Güncel

HDK’de “Barışa Çağrı Deklarasyonu” için basın toplantısı

HDP'nin 1 Eylül Barış Deklarasyonu'na ilişkin açıklama yapan HDK, "iktidarın içeride ve dışarıda yürüttüğü yanlış politikalar nedeniyle ülkenin sürüklendiği krizinden çıkışın yolu barıştan geçmektedir" dedi.

Halkların Demokratik Kongresi (HDK), Halkların Demokratik Partisi’nin (HDP) “Demokratik Mücadele Programı” kapsamında ilan ettiği “Barışa Çağrı Deklarasyonu”na ilişkin HDK Genel Merkezi’nde basın açıklaması düzenledi.

Basın toplantısına HDP İstanbul İl Eşbaşkanı Elif Bulut da katıldı.

Açıklama yapan HDK Eş Sözcüsü İdil Uğurlu, Türkiye’nin ekomoni, siyaset, sağlık, ekoloji, uluslararası ilişkiler ve akla gelebilecek her alanda tarihinin en ağır krizini yaşadığını belirtti, iktidarın pandemiyi fırsata çevirerek muhalif sesleri operasyon, gözaltı ve keyfi tutuklamalarla, yasaklarla susturmaya çalıştığını söyledi.

Uğurlu, iktidarın izlediği politika sonucu bu süreçte en çok kayıp veren kesimler arasında yer alan sağlık emekçilerinin tükenmeye zorlandığını dile getiren Türk Tabipleri Birliği’nin, halk sağlığı tedbirlerinin uygulanmasını hatırlattığı için hedef alındığını söyledi.

“Burada hekimlerin ve tüm sağlık emekçilerinin haklarını, halkın sağlık hakkıyla birlikte savunan Türk Tabipleri Birliği’nin yanında olduğumuzu da belirtiyoruz” diyen Uğurlu, halkı kendi kaderiyle yalnız bırakan iktidarın özellikle Kürt şehirlerdini her türlü devlet korumasında da yoksun bıraktığını belirtti.

İktidarın içeride ve dışarıda yanlış politikalarla hareket ettiğinin altını çizen Uğurlu, dolayısıyla “aklını başına al, halka karşı sorumlu davran” demenin bir faydası olmadığını ifade etti.

Çözümsüzlük ve çatışma politikalarının merkezinde PKK  önderi Abdullah Öcalan’a yönelik tecrit politikalarının yer aldığını söyleyen Uğurlu, “Öcalan’a yönelik tecride bir an önce son verilmeli ve barışın önünü açılmalı” dedi.

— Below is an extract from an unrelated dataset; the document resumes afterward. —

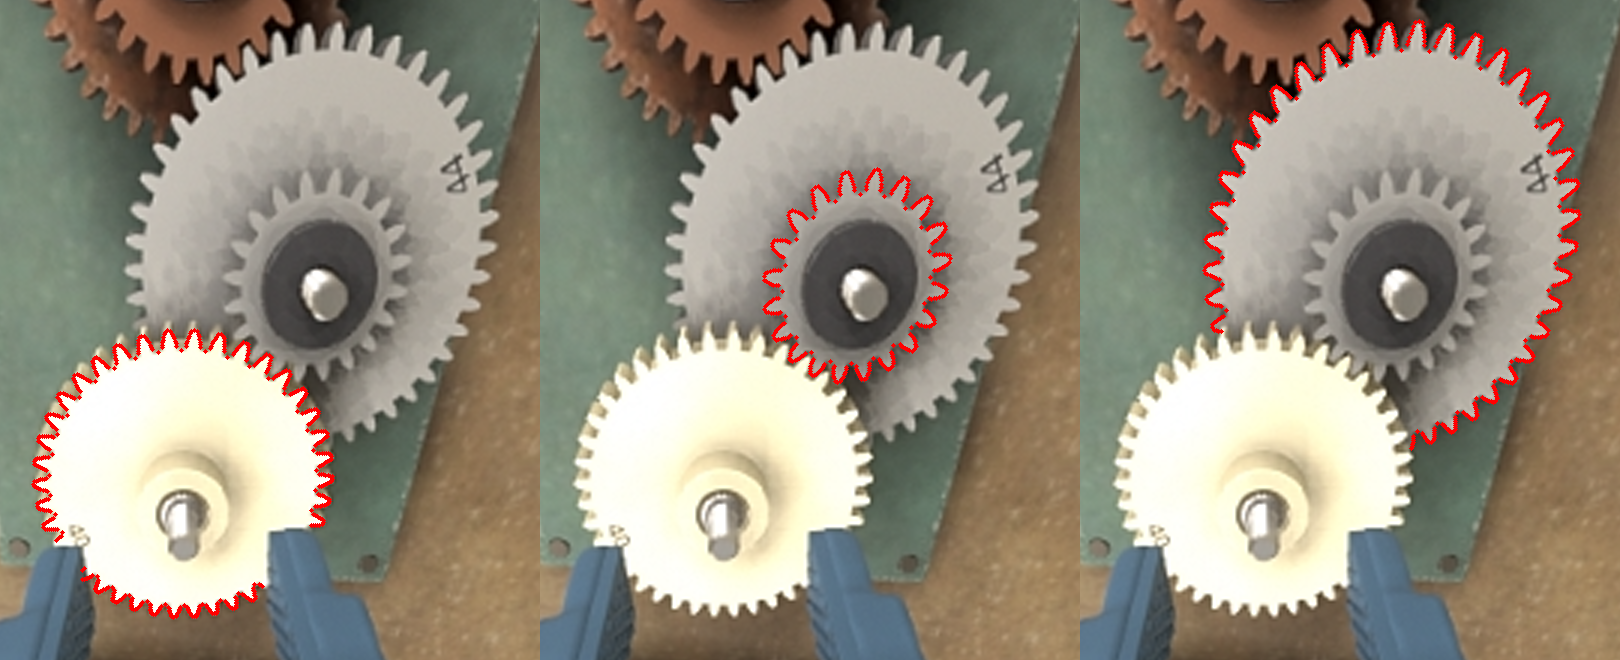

Barışta ısrarcı olduklarını vurgulayan Uğurlu, bu nedenle HDP’nin 1 Eylül’de açıkladığı “Barış Deklerasyonu”nun son derece kıymetli olduğuna dikkat çekti. Uğurlu, şöyle devam etti:

“Çünkü, ekonomik krizden, savaş politikalarından, ekolojik yıkımdan, ülkeyi her gün biraz daha ağırlaşan bir şekilde ‘yönetemez’ hale gelen rejimin krizinden ve demokratik değerleri aşındırmasından; kadına karşı şiddetten vb. çıkışın yolu mutlaka barıştan geçmek zorunda.

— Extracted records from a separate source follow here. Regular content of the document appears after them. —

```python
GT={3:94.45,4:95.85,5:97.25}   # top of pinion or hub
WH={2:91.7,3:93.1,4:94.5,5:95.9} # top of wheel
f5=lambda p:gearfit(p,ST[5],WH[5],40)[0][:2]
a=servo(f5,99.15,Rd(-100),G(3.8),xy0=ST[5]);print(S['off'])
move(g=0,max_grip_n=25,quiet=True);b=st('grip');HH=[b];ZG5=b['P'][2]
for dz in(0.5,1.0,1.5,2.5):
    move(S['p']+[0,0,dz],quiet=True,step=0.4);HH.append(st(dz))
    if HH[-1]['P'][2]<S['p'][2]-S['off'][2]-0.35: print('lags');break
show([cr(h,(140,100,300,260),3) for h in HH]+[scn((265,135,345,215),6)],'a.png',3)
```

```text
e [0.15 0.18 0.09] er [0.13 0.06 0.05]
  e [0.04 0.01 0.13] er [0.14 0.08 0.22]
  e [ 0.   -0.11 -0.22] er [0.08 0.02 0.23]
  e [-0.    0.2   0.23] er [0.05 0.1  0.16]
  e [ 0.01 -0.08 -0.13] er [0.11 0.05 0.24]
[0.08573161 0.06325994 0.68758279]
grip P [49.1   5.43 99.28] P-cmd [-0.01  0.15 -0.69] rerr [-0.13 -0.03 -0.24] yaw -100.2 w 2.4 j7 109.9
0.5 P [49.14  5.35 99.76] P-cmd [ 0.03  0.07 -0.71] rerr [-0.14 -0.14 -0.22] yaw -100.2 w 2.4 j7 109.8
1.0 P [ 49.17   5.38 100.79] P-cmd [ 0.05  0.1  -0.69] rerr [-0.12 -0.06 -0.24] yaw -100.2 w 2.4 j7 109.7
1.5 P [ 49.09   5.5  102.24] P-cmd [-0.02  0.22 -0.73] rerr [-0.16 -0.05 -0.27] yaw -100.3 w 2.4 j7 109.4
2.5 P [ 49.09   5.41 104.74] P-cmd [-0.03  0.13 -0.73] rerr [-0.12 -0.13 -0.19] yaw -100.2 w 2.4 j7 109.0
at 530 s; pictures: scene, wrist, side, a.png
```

Emperyalist güçlere bağımlılığın son bulmasının; halkın refahının yükselmesinin yolu mutlaka barıştan geçmek zorunda. Barış ve çözümün ilk ve hızlandırıcı adımı ise tecridin bütünüyle ve kalıcı olarak kaldırılmasıdır. Şimdi demokrasi güçlerinin birlikte mücadele pratiklerini çoğaltma, bu yönde yeni yan yana geliş imkanlarını geliştirmenin şart olduğu zamanlardayız. Bütün siyasi güçlerin barış yönünde inisiyatif almasının ülkenin geleceği için elzem olduğu günlerdeyiz.”

Toplumun tüm kesimlerine birlikte mücadele çağrısı yapan Uğurlu, “Biz barış demeye ve barış mücadelesini yükseltmek için çaba harcamaya devam edeceğiz. Bu ısrar, ülkeye ve halklarımıza borcumuzdur” şeklide konuştu.